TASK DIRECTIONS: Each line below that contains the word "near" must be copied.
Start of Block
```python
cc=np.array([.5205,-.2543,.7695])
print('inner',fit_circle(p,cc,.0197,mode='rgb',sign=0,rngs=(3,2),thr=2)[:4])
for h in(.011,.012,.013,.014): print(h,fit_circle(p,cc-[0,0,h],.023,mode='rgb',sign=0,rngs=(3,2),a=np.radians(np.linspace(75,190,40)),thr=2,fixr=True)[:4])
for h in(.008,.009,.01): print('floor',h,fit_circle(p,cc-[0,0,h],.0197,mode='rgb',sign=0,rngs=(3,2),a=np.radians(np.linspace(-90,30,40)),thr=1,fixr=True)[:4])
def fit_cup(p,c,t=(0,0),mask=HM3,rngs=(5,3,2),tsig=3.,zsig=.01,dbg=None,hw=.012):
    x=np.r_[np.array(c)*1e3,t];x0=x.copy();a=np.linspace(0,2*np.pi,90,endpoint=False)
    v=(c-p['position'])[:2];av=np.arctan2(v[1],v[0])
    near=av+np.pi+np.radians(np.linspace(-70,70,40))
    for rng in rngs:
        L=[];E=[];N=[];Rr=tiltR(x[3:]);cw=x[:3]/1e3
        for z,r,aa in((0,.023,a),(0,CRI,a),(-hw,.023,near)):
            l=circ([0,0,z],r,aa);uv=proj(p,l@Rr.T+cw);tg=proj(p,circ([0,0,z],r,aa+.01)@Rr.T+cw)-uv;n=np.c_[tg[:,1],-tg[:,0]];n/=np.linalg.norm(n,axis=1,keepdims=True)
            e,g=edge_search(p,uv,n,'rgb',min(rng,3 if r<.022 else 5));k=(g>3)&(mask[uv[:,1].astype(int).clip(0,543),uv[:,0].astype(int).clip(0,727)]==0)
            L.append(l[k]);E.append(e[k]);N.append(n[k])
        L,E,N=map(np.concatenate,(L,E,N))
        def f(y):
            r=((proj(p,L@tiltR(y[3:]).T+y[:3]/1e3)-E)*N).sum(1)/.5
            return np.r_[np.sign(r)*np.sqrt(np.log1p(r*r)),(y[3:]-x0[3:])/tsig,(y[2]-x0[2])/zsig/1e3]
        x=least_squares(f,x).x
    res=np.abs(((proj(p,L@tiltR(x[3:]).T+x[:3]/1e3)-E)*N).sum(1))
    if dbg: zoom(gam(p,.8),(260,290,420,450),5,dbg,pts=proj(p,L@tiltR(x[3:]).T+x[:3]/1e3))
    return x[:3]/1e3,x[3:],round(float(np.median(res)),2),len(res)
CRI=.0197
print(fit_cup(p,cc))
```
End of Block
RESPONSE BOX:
    near=av+np.pi+np.radians(np.linspace(-70,70,40))
        for z,r,aa in((0,.023,a),(0,CRI,a),(-hw,.023,near)):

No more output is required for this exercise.